October: Kinder Morgan pipeline project canceled
Published 12:36 pm Monday, December 24, 2018
After nearly four years of planning, Houston-based energy giant Kinder Morgan announced that it was canceling its project to repurpose 964 miles of natural gas pipeline to carry fracking byproducts through six states, including Kentucky and Boyle County.
The company made the announcement on Oct. 17 in its third-quarter earnings statement. According to the statement, Kinder Morgan “determined that it will not proceed with its previously proposed Utica Marcellus Texas Pipeline (UMTP) natural gas liquids project, instead maintaining that segment of an existing (Tennessee Gas) pipeline in natural gas service, while developing an attractive project to reverse its flow.”
In Danville and Boyle County, local opposition to the plan was perhaps stronger than at any other point along the pipeline’s route. Every government in Boyle County formally objected to the plan and a grassroots group calling itself Citizens Opposed to the Pipeline Conversion led vocal efforts against the plan.
“All I can say is it’s wonderful news,” said Sarah Vahlkamp a leader of the COPC group, which has been fighting the plan for around four years. “We just appreciate all the efforts that our community made and got behind. We can’t help but think that it made some difference.”
Mark Morgan is a local attorney who helped draft a zoning regulation that may have allowed Boyle County to block the pipeline plan locally if it ever got to an implementation phase.
He said the proposal to transport “natural gas liquids,” known as NGLs, would have threatened “our schools, our hospital, our drinking water supply, our prime farmland and many of the other resources in our community.”
“I can’t express how pleased I am, how overjoyed I am that it appears that we may have dodged this bullet,” Morgan said. “We’ll have to remain attentive and alert to future developments, but it appears that right now, we can appreciate how strong and effective our community is when we unite together.”
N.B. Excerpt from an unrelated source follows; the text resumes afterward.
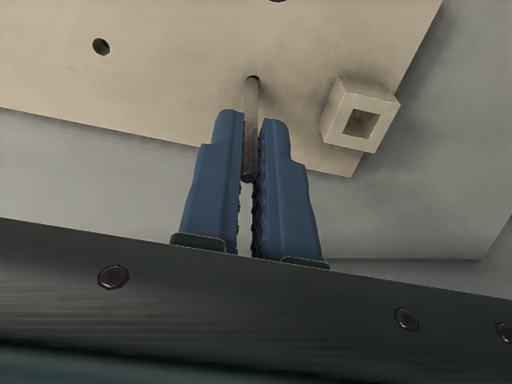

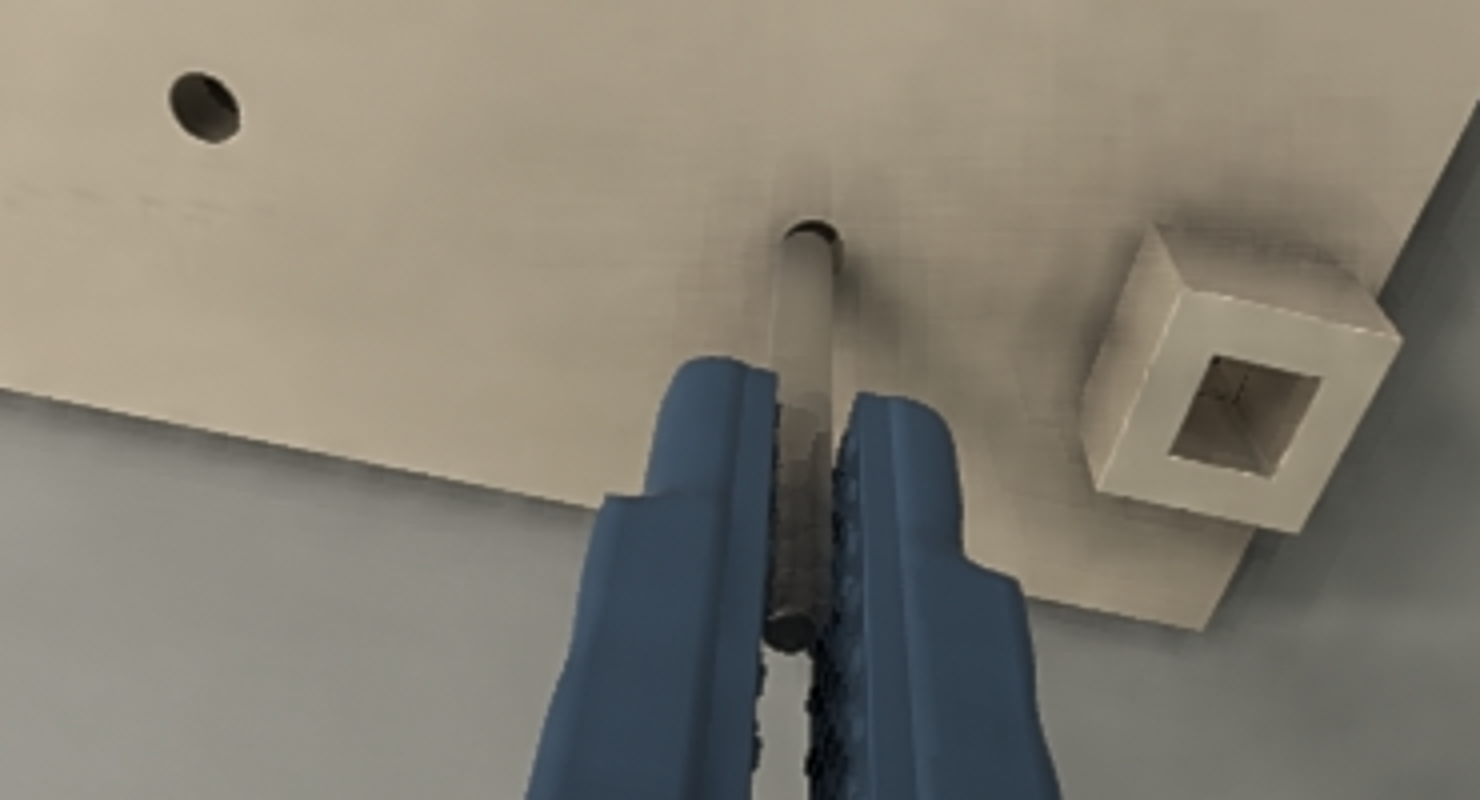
“This project was ill-conceived from the very beginning and the effective response from our community shows how powerful, how wonderful our community is when we are united,” Morgan said. “We came together regardless of political party, regardless of other values and became the leader in the state and in all six of the states affected by this proposed hazardous liquids pipeline. Credit goes to our city commission; our fiscal court; our Planning and Zoning Commission; our EDP; our Chamber of Commerce; our Convention and Visitors Bureau; Junction City Council; Perryville Council; the effective research and journalism from our local newspaper, The Advocate-Messenger; and the number of citizens that gave a huge amount of their time to raise awareness of the dangers of this project.”
Danville Mayor Mike Perros said Kinder Morgan’s announcement is “certainly welcome news. … But I wouldn’t turn my back on this chapter for good,” he cautioned. “In fact, if there’s anything we can do to further dissuade the federal government to ever consider this, I think we should do so.”